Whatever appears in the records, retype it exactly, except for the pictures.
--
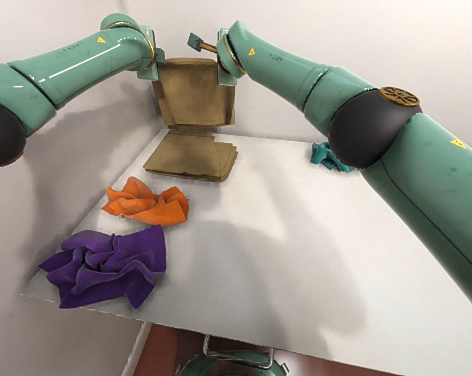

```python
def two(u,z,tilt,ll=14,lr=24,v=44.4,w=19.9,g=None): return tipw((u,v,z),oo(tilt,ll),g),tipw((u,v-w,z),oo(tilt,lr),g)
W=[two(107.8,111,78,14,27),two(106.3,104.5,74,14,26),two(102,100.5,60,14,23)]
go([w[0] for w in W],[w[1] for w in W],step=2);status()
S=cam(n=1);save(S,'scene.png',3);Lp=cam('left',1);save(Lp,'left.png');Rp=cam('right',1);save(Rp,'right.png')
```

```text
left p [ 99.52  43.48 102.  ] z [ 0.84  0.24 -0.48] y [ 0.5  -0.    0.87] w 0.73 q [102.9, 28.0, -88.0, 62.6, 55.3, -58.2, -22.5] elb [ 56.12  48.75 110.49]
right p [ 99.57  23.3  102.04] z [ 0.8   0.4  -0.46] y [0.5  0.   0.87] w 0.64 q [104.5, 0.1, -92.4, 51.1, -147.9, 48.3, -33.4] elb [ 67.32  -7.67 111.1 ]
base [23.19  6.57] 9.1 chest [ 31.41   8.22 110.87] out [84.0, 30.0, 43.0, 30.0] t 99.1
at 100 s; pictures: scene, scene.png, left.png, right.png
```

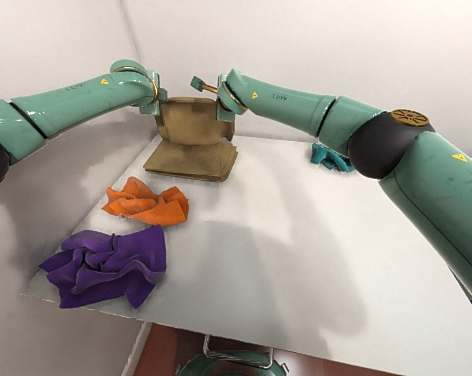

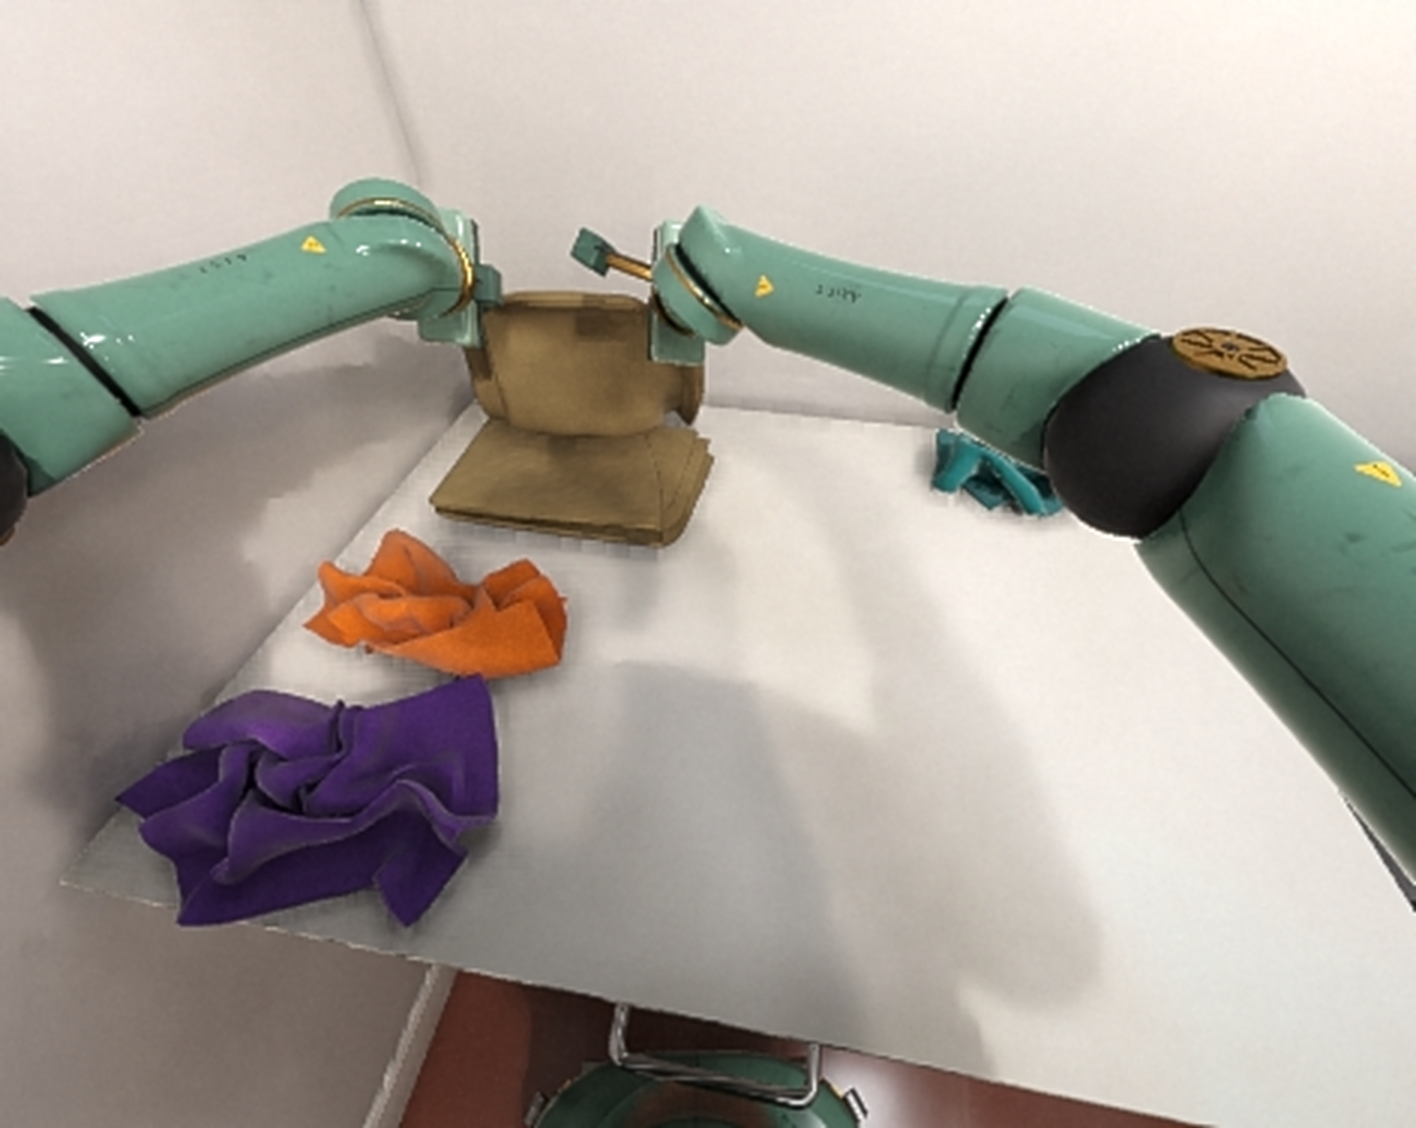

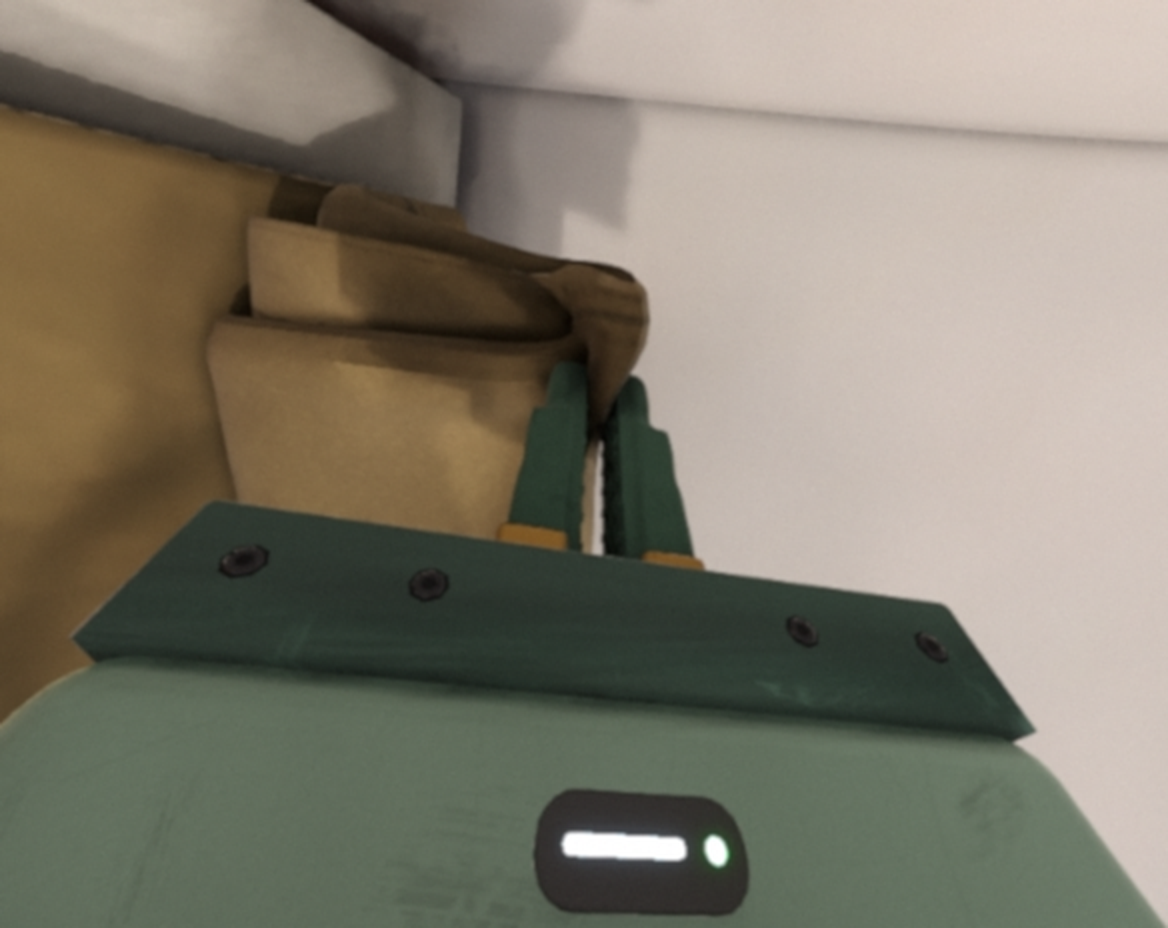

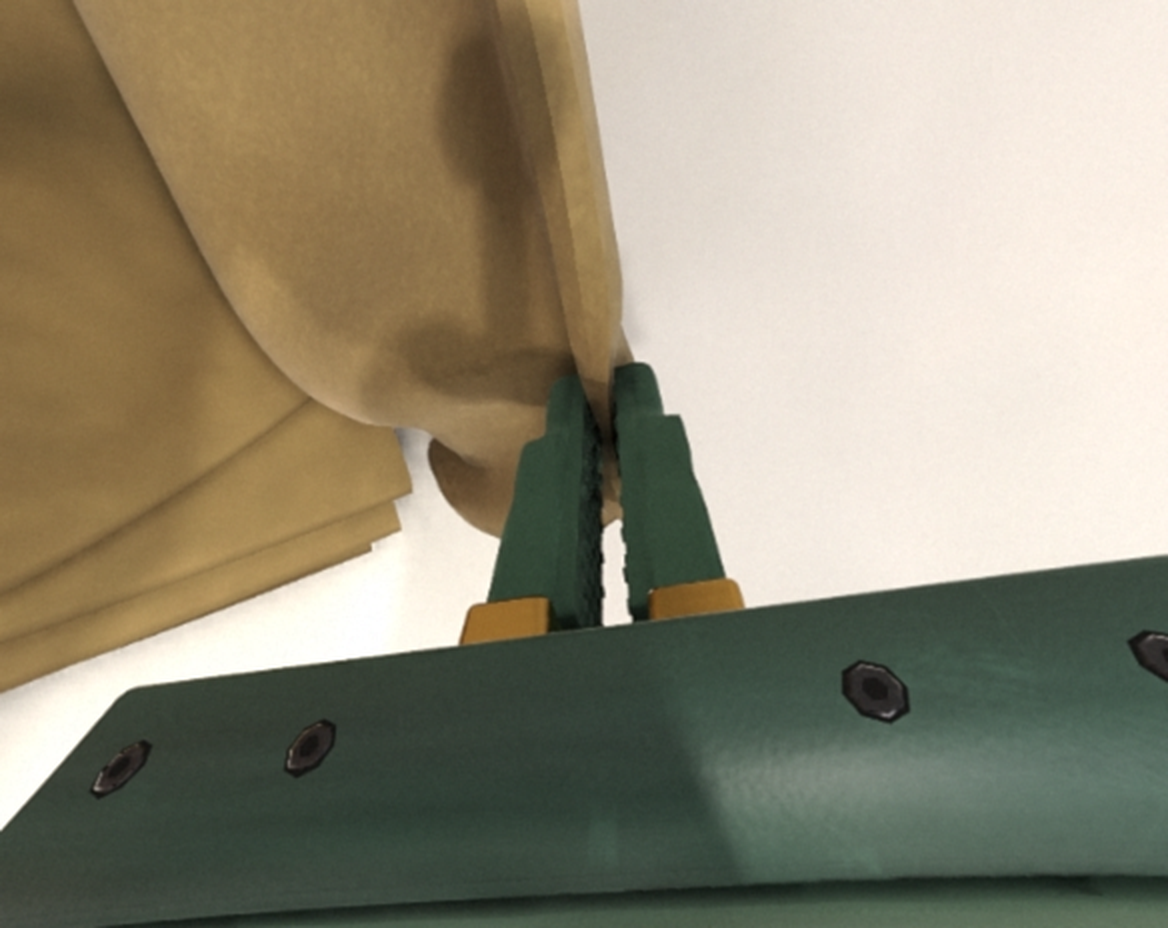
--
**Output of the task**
```python
def two(u,z,tilt,ll=14,lr=24,v=44.4,w=19.9,g=None): return tipw((u,v,z),oo(tilt,ll),g),tipw((u,v-w,z),oo(tilt,lr),g)
W=[two(107.8,111,78,14,27),two(106.3,104.5,74,14,26),two(102,100.5,60,14,23)]
go([w[0] for w in W],[w[1] for w in W],step=2);status()
S=cam(n=1);save(S,'scene.png',3);Lp=cam('left',1);save(Lp,'left.png');Rp=cam('right',1);save(Rp,'right.png')
```

```text
left p [ 99.52  43.48 102.  ] z [ 0.84  0.24 -0.48] y [ 0.5  -0.    0.87] w 0.73 q [102.9, 28.0, -88.0, 62.6, 55.3, -58.2, -22.5] elb [ 56.12  48.75 110.49]
right p [ 99.57  23.3  102.04] z [ 0.8   0.4  -0.46] y [0.5  0.   0.87] w 0.64 q [104.5, 0.1, -92.4, 51.1, -147.9, 48.3, -33.4] elb [ 67.32  -7.67 111.1 ]
base [23.19  6.57] 9.1 chest [ 31.41   8.22 110.87] out [84.0, 30.0, 43.0, 30.0] t 99.1
at 100 s; pictures: scene, scene.png, left.png, right.png
```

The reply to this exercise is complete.